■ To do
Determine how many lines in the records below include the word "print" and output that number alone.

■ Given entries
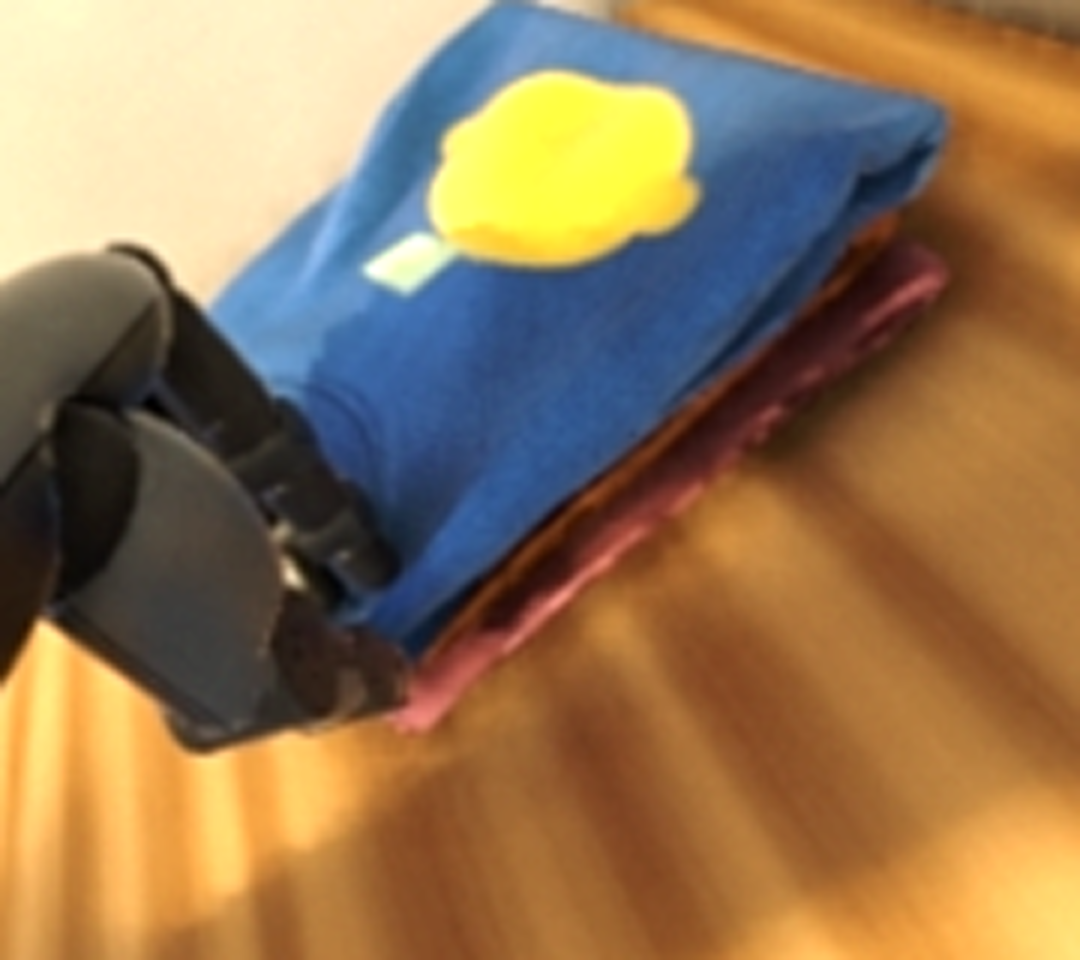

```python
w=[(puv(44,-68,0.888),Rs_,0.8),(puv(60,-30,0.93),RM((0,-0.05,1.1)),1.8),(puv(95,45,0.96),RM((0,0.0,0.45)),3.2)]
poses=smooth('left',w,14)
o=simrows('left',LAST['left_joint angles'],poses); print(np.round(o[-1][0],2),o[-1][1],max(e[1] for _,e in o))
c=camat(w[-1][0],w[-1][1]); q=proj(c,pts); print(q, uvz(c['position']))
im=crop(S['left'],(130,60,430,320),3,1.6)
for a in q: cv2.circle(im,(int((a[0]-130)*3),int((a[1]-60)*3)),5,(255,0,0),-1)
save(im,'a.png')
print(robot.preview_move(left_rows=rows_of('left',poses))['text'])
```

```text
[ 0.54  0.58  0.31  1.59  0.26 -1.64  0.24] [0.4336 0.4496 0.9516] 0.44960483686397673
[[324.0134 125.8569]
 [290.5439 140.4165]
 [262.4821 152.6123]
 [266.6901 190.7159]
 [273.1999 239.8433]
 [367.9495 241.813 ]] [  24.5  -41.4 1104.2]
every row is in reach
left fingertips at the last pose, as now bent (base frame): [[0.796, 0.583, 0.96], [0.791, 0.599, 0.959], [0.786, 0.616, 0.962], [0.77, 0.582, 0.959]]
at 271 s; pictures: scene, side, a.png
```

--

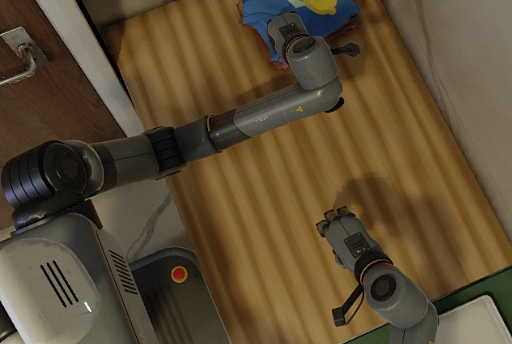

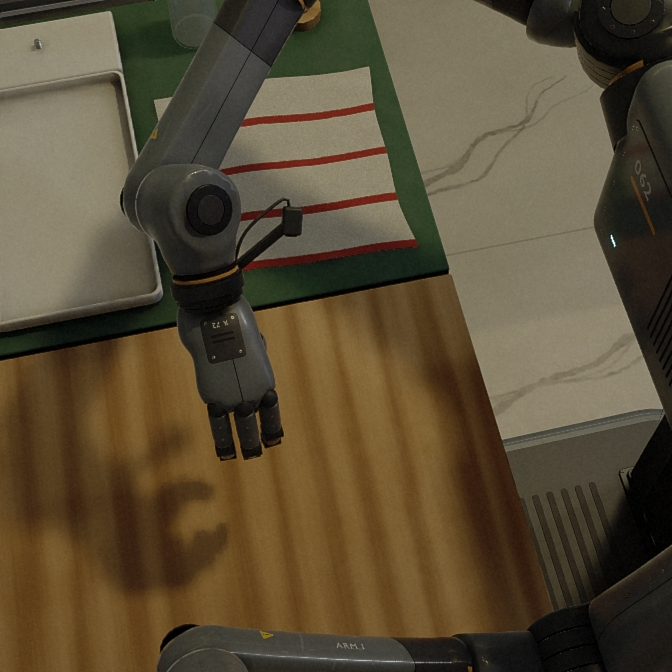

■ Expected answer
3